Nurses Support the Health of Horse Racing’s Invisible Workers
The Kentucky Derby is Saturday, May 5.
The Kentucky Derby calls forth images of giant racehorses, garlands of red roses, and fans wearing elaborate hats and sipping mint juleps.
But behind the track’s public face are low-wage workers who labor in the backstretch, near the stables. They exercise, feed, and shampoo the horses, clean stalls, and lift hay bales. Up at 4 a.m., these migrant workers often don’t speak English, are unfamiliar with U.S. culture and customs, and as independent contractors, don’t receive health insurance.
The University of Louisville School of Nursing set out in 2005 to meet the health needs of this invisible population. The school partnered with a track-funded non-profit organization to create the Kentucky Racing Health Services Center. Today, the clinic—run and staffed by nurse practitioners (NPs)—is unique in the racing industry, providing a source of comprehensive primary health care for licensed racetrack workers. Not only is the quality of care high, but the clinic has proven it saves money over fragmented, episodic care.
“Our goal has been to fill a need and offer continuity of care,” says clinic Founding Director Whitney A. Nash, PhD, APRN, who is also an associate professor and associate dean of practice and service at the University of Louisville School of Nursing. She grew up around the city’s horse racing industry and has long been interested in underserved populations. “It’s not uncommon to have a 40- or 50-year old patient who has never seen a provider,” she says. “We are starting from the very, very beginnings of a plan of care.”
Providing Continuity of Care
Most patients learn about the Racing Health Services Center through word of mouth and come in because they are sick.

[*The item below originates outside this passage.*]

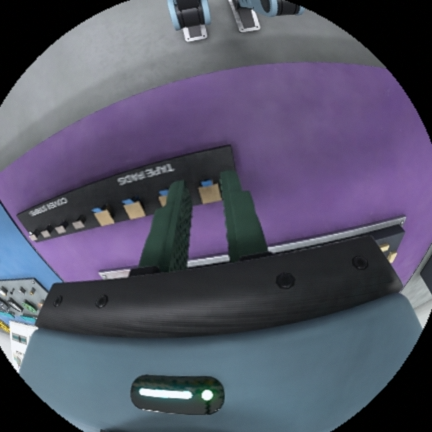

The clinic operates in an old schoolhouse 10 minutes by foot from the Churchill Downs racetrack. Open from 10 am to 3:30 pm daily, the hours workers aren’t at the track, the center offers physicals, well-women services, mental health care, and care for chronic conditions such as asthma, diabetes, and hypertension.

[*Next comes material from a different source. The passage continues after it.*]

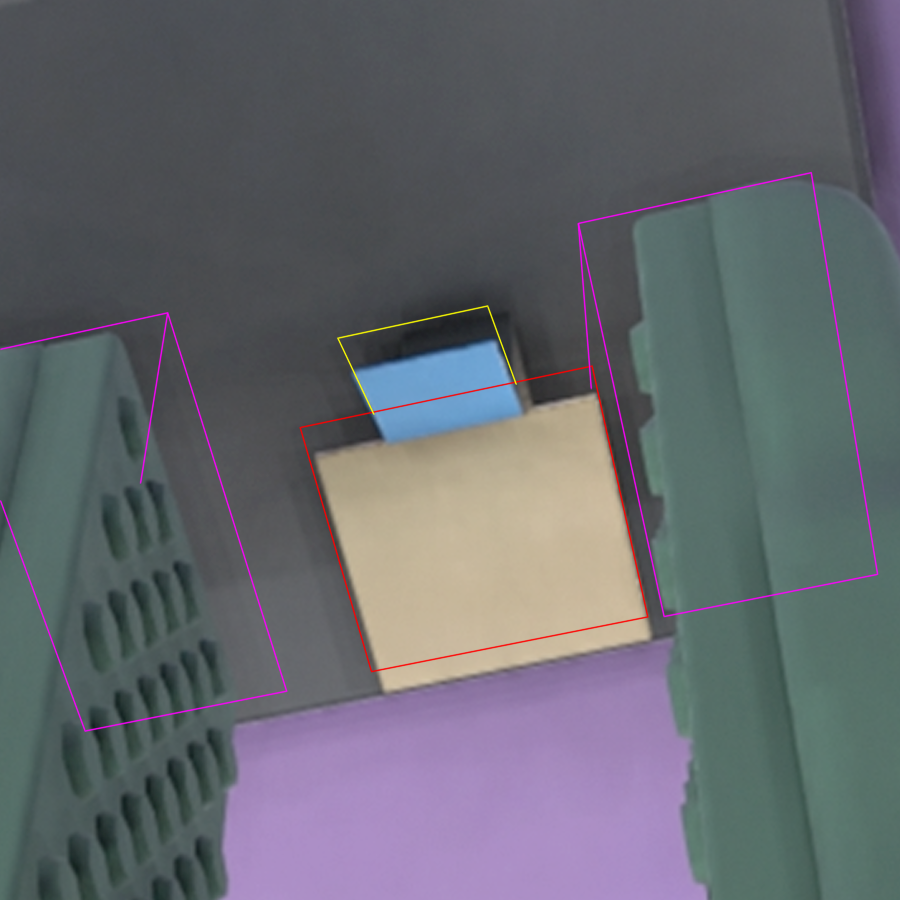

The Center is staffed by faculty at the University of Louisville School of Nursing. Two nurse practitioners who specialize in treating adults anchor the clinic and receive support from nurse practitioners specializing in family practice, women’s health, and psychiatry on a rotating basis. The psychiatric nurse practitioner, a new addition, has allowed the clinic to better identify and treat patients with depression, substance abuse problems, and attention deficit hyperactivity disorder. A variety of the university’s nursing, medical, community health, and nurse practitioner programs use the site for clinical rotations.
The center has a patient population of up to 1,800 patients each year and follows nationally-accepted clinical guidelines for screening and diagnosing diabetes, a condition for which its patient population is at risk. Of the patients with diabetes being managed by clinic staff, the vast majority are up to date on prescriptions and tests. A full 91 percent of these patients receive eye exams, and 84 percent receive foot exams, percentages that far exceed 2010 national averages for diabetes patients of 52 and 67 percent respectively.
Generating Cost Savings
Care at the clinic is paid for by the Kentucky Racing Health and Welfare Fund, which provides money for workers’ medical, dental, vision, and funeral expenses and contributes to a modest worker retirement benefit. Most of funding comes from un-cashed winning tickets from Churchill Downs races. The proceeds are sent to the state of Kentucky, which then uses the money to support the fund.
The Welfare Fund began paying for workers’ medical care before the clinic opened, but in those days, many track workers went without primary care or used the emergency room. If they saw a provider, care was episodic—and there was typically no follow-up. The establishment of a nurse practitioner-run clinic, providing comprehensive primary care, has significantly reduced the cost of the track workers’ care. In the first five years of clinic operations, the welfare fund saw a 10 percent reduction in annual medical expenses. In the second five years, medical costs fell another 24 percent.
“Consistency of provider is a huge thing,” explains Nash. “If you get one provider and then you move to another, they repeat tests. We also follow established prescribing protocols that say, ‘start with a generic.’”
The clinic’s policy of writing prescriptions for a 90-day supply to ensure that patients continue to manage their chronic conditions as they follow their racehorses around the U.S. also helps to keep workers healthy and costs in check. Nash believes such a model, with another source of funding, could potentially to be used in other states to fund services for low-wage migrant workers.